To determine the normality of one's body weight, body mass index (BMI) is used. This index is a simplified method for determining the normality of one's body weight. BMI is categorized as follows: underweight (BMI < 18.5 kg/m2), normal (BMI 18.5 ≤ 24.9 kg/m2), overweight (BMI 25 ≤ 30 kg/m2) or obese (BMI ≥ 30 kg/m2)54. BMI is calculated based on the participants’ data on height and weight.

Fat Phobia

In this study, we use the 14-item Fat Phobia Scale (FPh) developed by BE Robinson55. The scale assesses support for negative stereotypes about overweight people or people with obesity. The scale contains 14 pairs of antonyms (for example, “lazy” versus “hardworking”, “has no willpower” versus “has willpower”); participants choose one of five points on a spectrum between each word and its opposite word. The scale is designed so that higher scores indicate more negative attitudes. Cronbach’s α coefficients of the English-language scale range from 0.86 to 0.92. In the study of students from Nigeria, we use the English-language original scale version, for which we obtain a Cronbach’s α of 0.91. The scale do not have a Polish version. Therefore, we request that the authors’ permission to adapt the scale before the study began. After receiving permission, we proceed with the procedure of translating and validating the scale in accordance with the procedures we have already used earlier in translating the ATOP and BAOP scales17. As a result of this work, we obtain a Polish-language version of the scale (Appendix 1). We use a prepared scale in the present study. To verify whether the properties of the scale are acceptable, we perform statistical analyses on the collected group of Polish students.

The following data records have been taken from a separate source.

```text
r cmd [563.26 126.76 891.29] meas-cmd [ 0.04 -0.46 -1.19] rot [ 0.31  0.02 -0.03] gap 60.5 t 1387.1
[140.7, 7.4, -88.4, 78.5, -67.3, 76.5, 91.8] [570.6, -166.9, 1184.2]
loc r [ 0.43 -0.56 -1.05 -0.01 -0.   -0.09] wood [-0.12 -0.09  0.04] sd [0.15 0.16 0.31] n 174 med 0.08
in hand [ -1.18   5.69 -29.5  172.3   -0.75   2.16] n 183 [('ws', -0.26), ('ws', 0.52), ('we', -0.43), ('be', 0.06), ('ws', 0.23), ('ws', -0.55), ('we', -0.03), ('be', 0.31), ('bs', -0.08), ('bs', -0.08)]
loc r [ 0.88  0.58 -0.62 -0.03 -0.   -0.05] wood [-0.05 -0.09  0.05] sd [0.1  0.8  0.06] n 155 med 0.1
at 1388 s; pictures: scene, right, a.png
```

To verify whether the collected sample is adequate for the analyses, the KMO sample adequacy test and Bartlett's sphericity test are applied. The KMO value is 0.84, and the result of the Bartlett sphericity test is statistically significant (χ2 = 852.26, p < 0.001), which lead to a factor analysis. These analyses confirm a univariate factor structure, consistent with the original English-language scale, which account for 41% of the total variance. All the items had loading factors above 0.5. To assess the internal consistency of the scale, Cronbach's alpha coefficients are calculated, which yielded a value of 0.89. Therefore, we assum that the prepared Polish-language scale version meet the requirements for psychometric tools, and in further analyses, we use the results collected with it.

Statistical analyses

The statistical analyses are performed using JASP 0.17 software. The collected data are analysed to determine which data could be subjected to parametric tests. For the data that could be evaluated using parametric tests, Student's t tests and Pearson's r correlation analysis are performed to compare the groups. For the remaining data, the Mann‒Whitney test and Spearman's rho analysis are used. The significance of differences between sample correlations is determined by Fisher's Z test using an online calculator available at www.psychometrica.de.